Friday 19 October 2007

The Telegraph and the 3Rs

When I first came to Britain in the early eighties, one thing you could say about the Daily Telegraph was that it was a newspaper. It had its trenchant opinions in the comment pages, but you could rely on the Telegraph, perhaps more than any other newspaper for an honest account of the news. Of course, most broadsheets have abandoned C.P Scott's dictum to a greater or lesser extent since then, but none more so than the Telegraph. Today's ludicrously one-sided account of the GCSE results shows that it no longer knows the difference between comment and fact. Statistics are presented like confetti, lacking in context or any sense that they know what they are talking about. You do not need a grade C in GCSE Maths and English to have 'mastered the 3Rs'; though it is certainly desirable if you plan to pursue A levels or further academic education; and the government has rightly set targets to increase the number of GCSE students who do so. However, the 90.7% of youngsters who achieve level 1 in functional maths and English are a better proxy for 'mastering the 3Rs' if the 3Rs are the basics. And if the GCSE English and Maths exams are as easy as the sneerers at the Telegraph imply, why do over a third of independent school students not reach this standard?

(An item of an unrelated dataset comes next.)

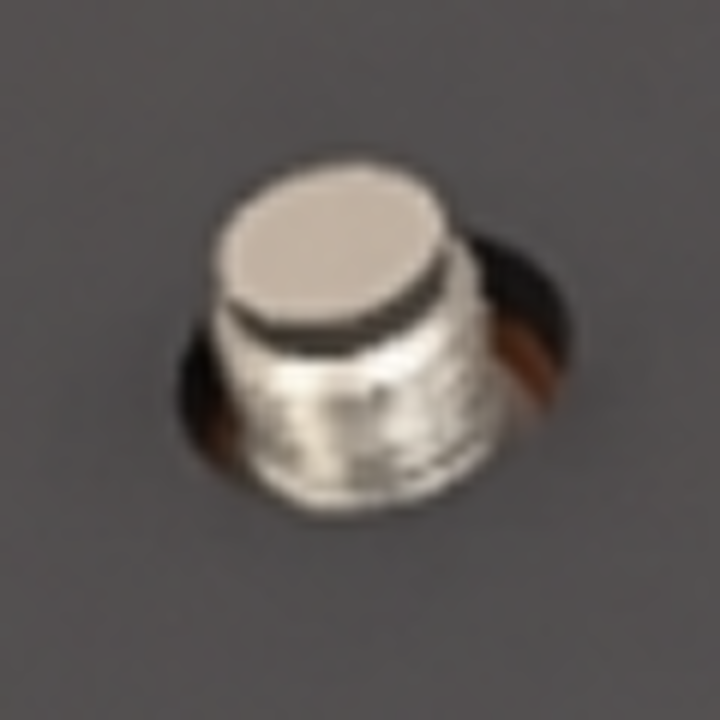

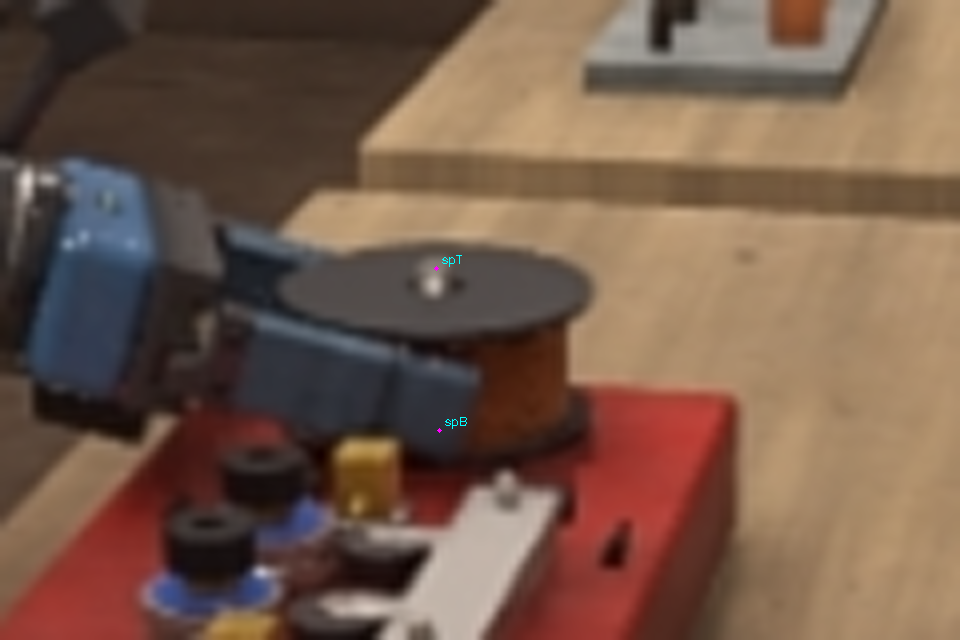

So, let's be clear about this. Achieving five good GCSEs - at grade C or above - in English and Maths is not something everyone will achieve (though over time a clear majority could). Indeed, many students get a C in English, but not in Maths, (go to second Excel file, table 8) or vice versa: 60% get a C in English, and 55% do so in Maths. With O levels, fewer than a quarter of all students got a C in these subjects. In 1997, just a third did so. Today it is nearly half. More to the point, as a far more intelligent piece in the Guardian shows, what matters most is whether and where improvements are taking place. And the evidence is that improvements are fastest in the poorest schools in the poorest areas, and in academies serving those communities.